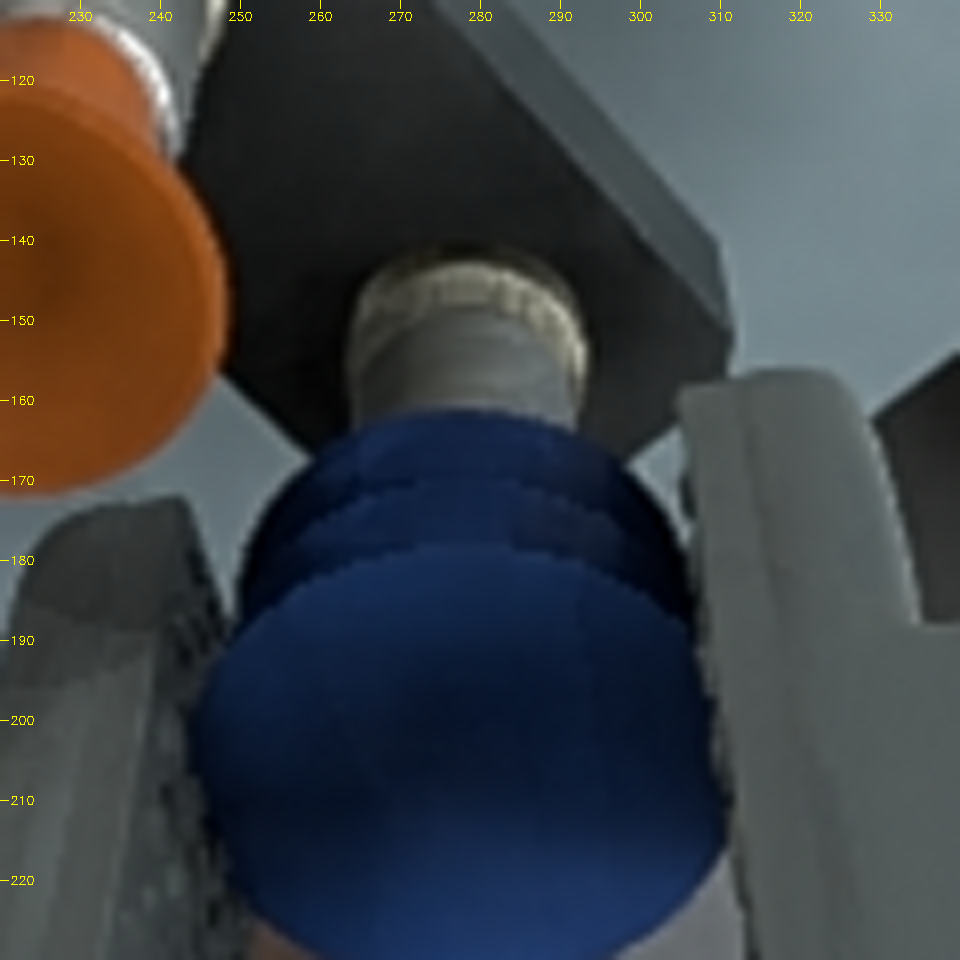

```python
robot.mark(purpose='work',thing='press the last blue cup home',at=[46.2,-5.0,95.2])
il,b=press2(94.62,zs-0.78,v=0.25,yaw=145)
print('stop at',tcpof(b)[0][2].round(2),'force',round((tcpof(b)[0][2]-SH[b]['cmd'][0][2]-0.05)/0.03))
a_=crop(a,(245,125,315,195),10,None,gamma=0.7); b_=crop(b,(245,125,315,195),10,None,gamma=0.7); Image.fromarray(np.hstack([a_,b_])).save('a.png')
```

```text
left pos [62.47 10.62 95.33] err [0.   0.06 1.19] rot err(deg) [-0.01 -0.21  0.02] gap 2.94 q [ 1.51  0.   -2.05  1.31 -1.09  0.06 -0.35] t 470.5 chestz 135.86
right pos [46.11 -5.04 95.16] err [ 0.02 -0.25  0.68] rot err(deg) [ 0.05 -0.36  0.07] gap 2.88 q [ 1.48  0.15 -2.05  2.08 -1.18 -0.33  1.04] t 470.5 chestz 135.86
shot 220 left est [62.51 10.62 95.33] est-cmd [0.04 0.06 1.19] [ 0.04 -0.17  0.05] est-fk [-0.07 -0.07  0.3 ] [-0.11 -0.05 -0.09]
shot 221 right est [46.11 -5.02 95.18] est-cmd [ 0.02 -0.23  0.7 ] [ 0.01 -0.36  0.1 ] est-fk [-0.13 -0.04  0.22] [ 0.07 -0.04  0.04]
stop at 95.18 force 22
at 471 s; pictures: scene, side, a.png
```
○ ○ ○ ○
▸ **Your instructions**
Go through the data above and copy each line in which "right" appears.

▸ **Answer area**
right pos [46.11 -5.04 95.16] err [ 0.02 -0.25  0.68] rot err(deg) [ 0.05 -0.36  0.07] gap 2.88 q [ 1.48  0.15 -2.05  2.08 -1.18 -0.33  1.04] t 470.5 chestz 135.86
shot 221 right est [46.11 -5.02 95.18] est-cmd [ 0.02 -0.23  0.7 ] [ 0.01 -0.36  0.1 ] est-fk [-0.13 -0.04  0.22] [ 0.07 -0.04  0.04]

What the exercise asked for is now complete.